Meterana pascoei is a moth in the family Noctuidae, endemic to New Zealand. The name and description were published as Morrisonia pascoei by William George Howes in 1912. It is about 38 mm long, with reddish-brown forewings marked with faint lines and a pair of kidney-shaped marks, and a reddish-brown abdomen with a pronounced tuft at the end. Howes named the species in honour of Merlin O. Pasco of Queenstown, who had sent him 20 specimens caught at a treacle-baited moth trap – Howes had previously collected just two specimens, in 1910.

== Nomenclature ==
In 1928, in his book The Butterflies and moths of New Zealand, George Vernon Hudson discussed this species, placing it within the genus Melanchra and edited the epithet to "pascoi". John S. Dugdale also used the epithet "pascoi" and proposed several new synonyms for this species in his 1988 publication Lepidoptera - annotated catalogue, and keys to family group taxa.

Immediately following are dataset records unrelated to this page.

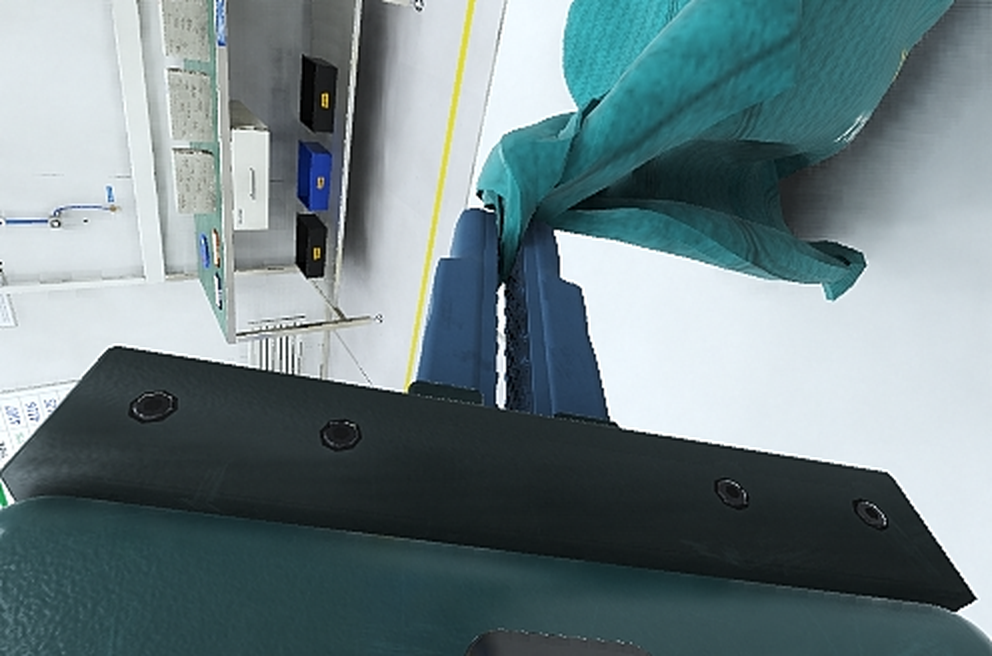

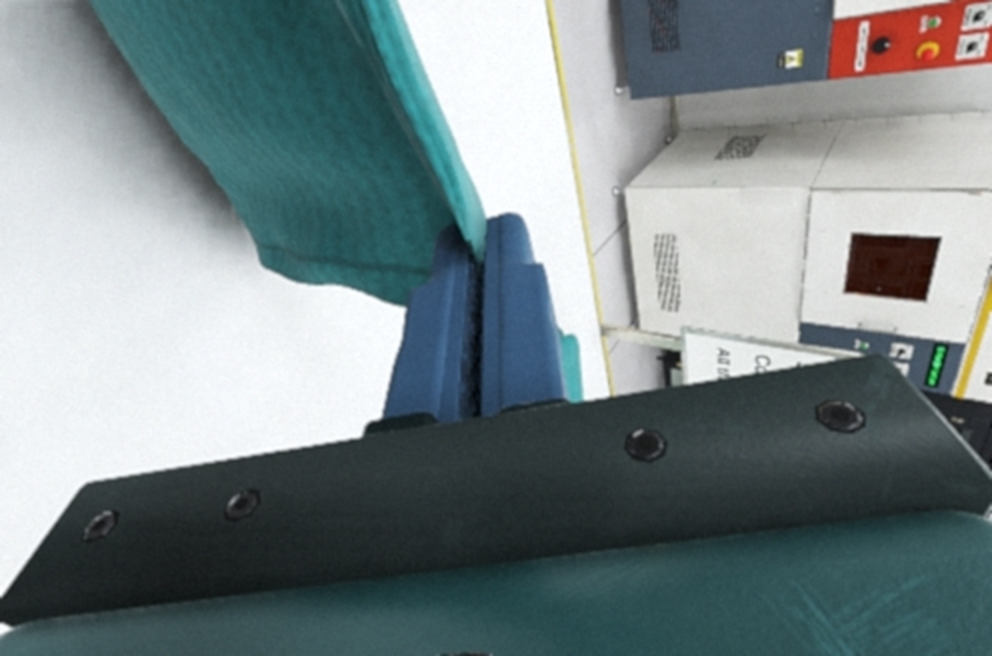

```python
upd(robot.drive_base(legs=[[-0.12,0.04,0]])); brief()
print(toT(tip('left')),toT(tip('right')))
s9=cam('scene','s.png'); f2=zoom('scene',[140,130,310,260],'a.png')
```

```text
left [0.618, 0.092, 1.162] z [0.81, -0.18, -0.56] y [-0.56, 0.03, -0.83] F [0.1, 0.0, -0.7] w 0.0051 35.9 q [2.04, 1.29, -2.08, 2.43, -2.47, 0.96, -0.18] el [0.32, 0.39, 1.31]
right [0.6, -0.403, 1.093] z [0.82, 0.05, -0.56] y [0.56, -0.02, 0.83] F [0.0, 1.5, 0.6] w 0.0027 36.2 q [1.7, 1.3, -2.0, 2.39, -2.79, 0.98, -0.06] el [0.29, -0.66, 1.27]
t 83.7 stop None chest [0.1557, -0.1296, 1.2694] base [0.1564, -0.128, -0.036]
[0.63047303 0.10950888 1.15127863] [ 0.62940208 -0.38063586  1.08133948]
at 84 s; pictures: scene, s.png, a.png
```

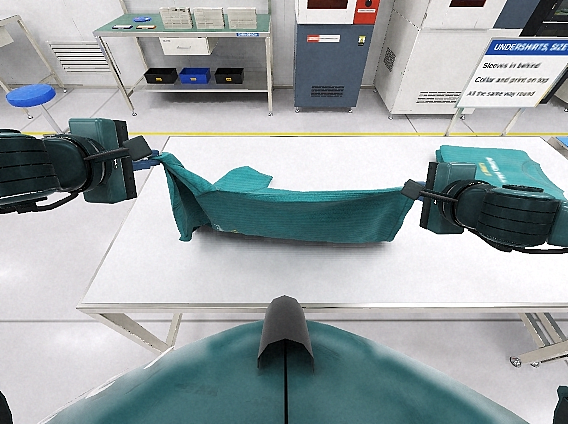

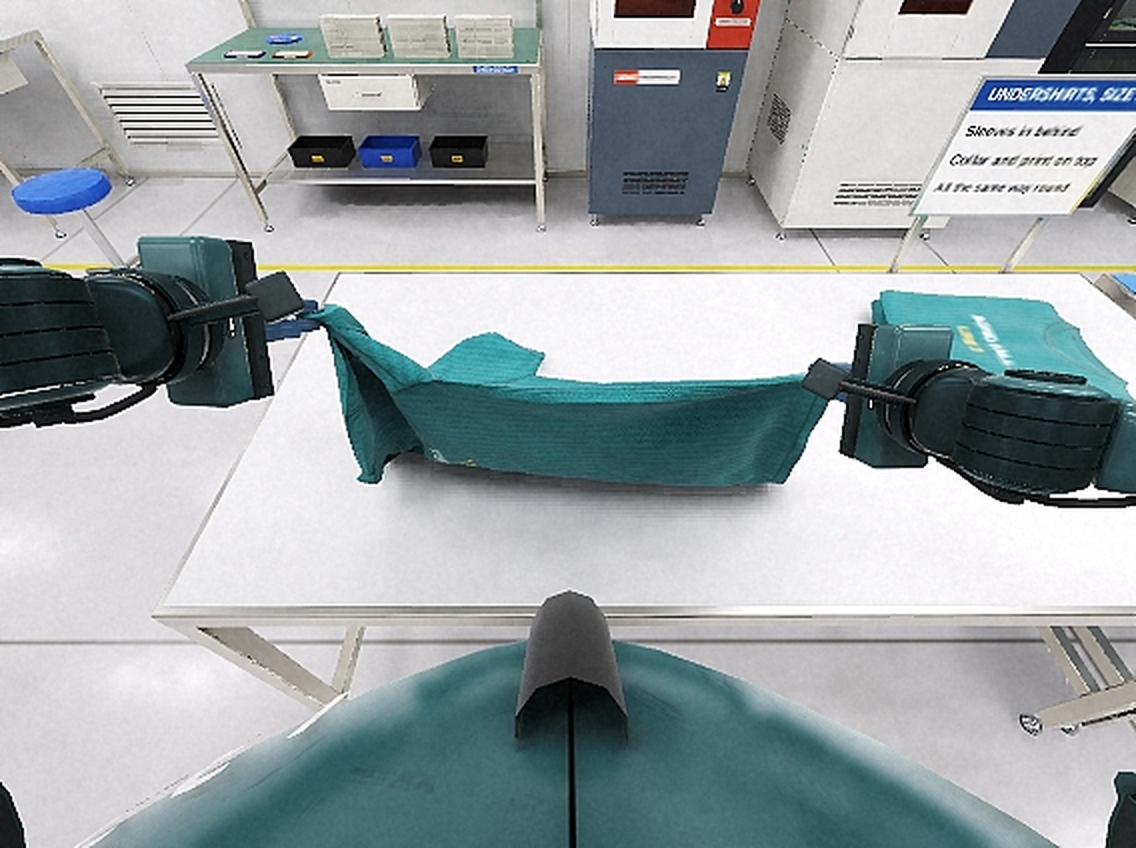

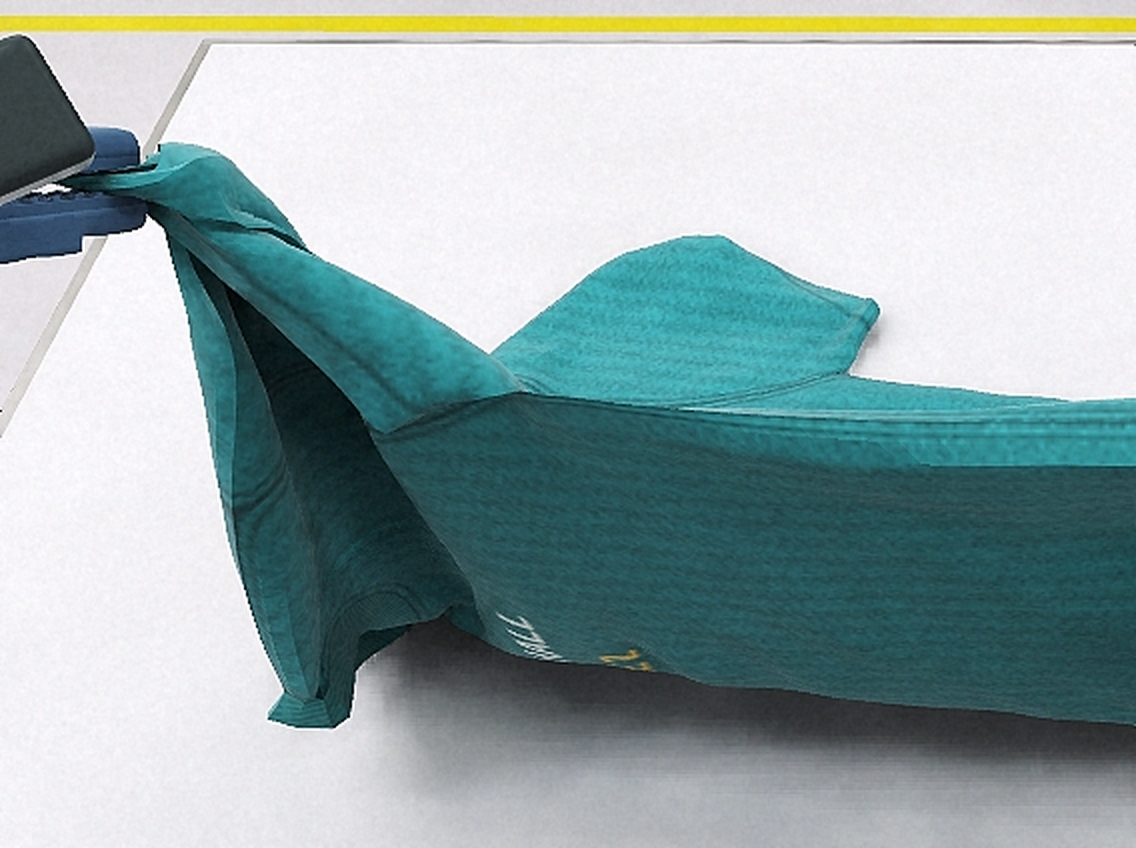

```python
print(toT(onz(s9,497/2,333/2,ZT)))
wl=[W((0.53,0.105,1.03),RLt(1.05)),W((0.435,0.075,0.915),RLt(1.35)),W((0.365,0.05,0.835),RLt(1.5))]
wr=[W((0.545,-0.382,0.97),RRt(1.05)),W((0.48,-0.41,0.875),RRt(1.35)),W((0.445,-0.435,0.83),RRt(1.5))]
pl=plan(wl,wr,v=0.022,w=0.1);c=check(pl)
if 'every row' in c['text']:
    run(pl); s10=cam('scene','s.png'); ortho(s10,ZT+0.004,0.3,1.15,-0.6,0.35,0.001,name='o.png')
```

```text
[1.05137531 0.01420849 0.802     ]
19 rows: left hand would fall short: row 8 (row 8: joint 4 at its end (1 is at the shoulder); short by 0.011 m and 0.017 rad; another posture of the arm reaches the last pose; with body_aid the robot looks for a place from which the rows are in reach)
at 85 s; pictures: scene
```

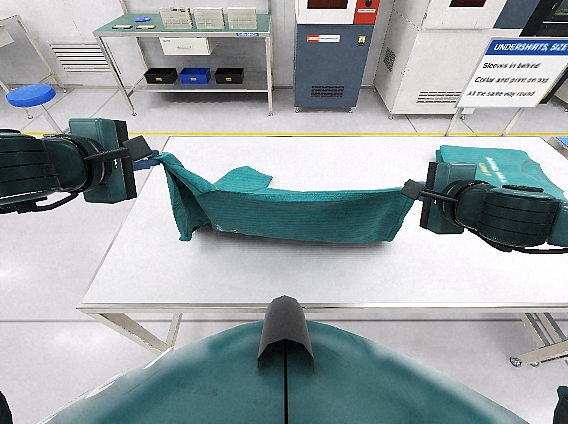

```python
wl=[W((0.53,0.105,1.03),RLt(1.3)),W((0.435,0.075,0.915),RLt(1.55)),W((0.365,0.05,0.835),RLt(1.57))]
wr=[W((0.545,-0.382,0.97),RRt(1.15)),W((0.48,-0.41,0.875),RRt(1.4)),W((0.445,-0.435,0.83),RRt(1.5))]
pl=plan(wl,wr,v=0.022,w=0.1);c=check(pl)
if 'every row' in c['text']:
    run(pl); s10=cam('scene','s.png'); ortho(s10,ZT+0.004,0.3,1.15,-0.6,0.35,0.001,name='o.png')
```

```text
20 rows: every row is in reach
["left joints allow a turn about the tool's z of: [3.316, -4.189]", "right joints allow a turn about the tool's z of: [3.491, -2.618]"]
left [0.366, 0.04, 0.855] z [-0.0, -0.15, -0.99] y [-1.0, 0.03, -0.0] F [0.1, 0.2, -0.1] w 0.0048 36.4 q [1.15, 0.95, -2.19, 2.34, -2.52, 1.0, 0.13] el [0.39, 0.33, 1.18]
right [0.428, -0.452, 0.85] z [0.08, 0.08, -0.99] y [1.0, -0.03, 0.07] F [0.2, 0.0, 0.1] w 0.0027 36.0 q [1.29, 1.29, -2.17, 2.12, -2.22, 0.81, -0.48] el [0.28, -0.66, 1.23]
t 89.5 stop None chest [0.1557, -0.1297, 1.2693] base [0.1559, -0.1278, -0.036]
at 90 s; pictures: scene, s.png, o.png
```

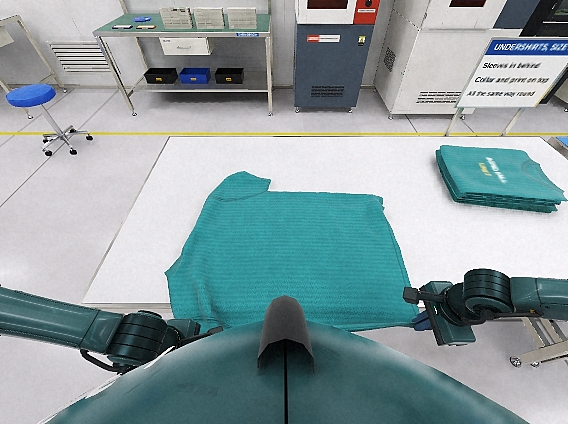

Most institutions and databases such as the New Zealand Arthropod Collection, the New Zealand Threat Classification website, the entomological collections of the Museum of New Zealand Te Papa Tongarewa and the Auckland War Memorial Museum, continue to use the epithet "pascoi". The extra "e" added in Howes's original paper may have arisen from "Pascoe" being a more common form of the surname.

== Behaviour ==
Adults are attracted to light and have been collected via a mercury vapour light trap.